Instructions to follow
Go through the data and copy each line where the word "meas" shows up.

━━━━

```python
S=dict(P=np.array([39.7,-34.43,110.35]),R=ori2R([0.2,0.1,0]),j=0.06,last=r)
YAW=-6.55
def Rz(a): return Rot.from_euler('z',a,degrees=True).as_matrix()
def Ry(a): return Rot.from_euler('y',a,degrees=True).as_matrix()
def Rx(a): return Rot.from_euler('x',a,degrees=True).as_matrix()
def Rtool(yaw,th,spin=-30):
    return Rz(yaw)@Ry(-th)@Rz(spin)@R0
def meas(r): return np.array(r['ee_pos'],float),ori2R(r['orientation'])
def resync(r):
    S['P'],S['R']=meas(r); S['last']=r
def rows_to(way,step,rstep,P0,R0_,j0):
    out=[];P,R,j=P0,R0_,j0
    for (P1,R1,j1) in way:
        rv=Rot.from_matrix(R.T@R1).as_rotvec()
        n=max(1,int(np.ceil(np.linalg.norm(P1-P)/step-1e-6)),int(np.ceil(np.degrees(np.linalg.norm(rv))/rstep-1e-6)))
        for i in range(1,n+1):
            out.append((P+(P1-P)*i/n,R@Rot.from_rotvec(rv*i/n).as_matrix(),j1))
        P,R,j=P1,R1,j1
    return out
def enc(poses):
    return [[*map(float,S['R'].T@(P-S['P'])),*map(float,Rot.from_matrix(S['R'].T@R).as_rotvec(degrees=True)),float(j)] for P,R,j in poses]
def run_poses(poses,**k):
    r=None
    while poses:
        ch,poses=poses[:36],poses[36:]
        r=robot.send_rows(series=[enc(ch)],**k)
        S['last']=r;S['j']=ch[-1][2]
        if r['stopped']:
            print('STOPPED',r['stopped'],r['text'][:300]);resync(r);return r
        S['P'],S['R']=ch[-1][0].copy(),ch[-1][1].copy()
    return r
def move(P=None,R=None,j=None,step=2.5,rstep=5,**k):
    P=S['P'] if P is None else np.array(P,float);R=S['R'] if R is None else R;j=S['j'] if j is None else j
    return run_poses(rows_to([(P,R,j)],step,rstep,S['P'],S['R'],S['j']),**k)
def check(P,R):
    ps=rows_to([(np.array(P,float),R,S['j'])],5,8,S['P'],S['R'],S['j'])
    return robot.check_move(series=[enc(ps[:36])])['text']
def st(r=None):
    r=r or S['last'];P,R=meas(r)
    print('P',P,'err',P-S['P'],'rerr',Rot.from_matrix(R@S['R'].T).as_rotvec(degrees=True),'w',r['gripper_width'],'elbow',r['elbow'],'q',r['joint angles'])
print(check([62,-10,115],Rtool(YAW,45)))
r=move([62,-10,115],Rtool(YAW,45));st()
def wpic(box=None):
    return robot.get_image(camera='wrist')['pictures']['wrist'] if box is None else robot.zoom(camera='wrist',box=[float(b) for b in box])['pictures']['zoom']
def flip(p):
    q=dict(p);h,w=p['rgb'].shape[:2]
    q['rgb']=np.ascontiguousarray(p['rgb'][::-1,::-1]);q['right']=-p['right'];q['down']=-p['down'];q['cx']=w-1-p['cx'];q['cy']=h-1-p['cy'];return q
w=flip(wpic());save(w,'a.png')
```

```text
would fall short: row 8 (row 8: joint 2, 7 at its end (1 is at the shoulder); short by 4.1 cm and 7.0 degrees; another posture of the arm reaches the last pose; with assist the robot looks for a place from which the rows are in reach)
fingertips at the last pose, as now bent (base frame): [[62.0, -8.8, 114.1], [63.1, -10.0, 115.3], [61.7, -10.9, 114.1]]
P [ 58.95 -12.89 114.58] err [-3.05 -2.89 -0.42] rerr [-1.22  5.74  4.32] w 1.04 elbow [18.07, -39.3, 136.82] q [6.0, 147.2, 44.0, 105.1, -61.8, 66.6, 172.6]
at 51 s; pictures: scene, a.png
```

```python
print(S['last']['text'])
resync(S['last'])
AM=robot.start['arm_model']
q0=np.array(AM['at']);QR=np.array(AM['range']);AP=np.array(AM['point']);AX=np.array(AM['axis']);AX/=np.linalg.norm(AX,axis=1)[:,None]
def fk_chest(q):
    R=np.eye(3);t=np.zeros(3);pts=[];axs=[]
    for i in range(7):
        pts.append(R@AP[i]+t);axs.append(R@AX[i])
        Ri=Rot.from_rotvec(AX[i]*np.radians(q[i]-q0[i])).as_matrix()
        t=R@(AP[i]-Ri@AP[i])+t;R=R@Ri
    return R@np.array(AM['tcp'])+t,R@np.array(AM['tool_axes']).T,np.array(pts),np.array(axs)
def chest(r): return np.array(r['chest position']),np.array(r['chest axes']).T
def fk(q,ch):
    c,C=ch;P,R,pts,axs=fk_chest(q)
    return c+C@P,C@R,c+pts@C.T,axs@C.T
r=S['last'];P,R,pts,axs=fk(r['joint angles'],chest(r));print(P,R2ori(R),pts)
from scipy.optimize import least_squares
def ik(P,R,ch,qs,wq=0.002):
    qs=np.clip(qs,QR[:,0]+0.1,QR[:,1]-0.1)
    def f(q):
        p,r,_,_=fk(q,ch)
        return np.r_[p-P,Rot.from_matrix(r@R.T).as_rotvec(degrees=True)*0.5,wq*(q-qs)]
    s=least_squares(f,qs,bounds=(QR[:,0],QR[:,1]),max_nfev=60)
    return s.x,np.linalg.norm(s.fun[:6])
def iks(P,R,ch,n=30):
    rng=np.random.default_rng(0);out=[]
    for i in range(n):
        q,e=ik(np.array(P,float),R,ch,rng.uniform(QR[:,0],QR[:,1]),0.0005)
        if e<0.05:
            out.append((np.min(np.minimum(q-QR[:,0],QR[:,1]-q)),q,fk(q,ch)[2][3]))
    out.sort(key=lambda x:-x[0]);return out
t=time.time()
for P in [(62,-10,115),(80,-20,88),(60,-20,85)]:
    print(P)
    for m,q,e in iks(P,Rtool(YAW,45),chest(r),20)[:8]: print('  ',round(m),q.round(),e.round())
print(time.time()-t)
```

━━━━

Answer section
def meas(r): return np.array(r['ee_pos'],float),ori2R(r['orientation'])
    S['P'],S['R']=meas(r); S['last']=r
    r=r or S['last'];P,R=meas(r)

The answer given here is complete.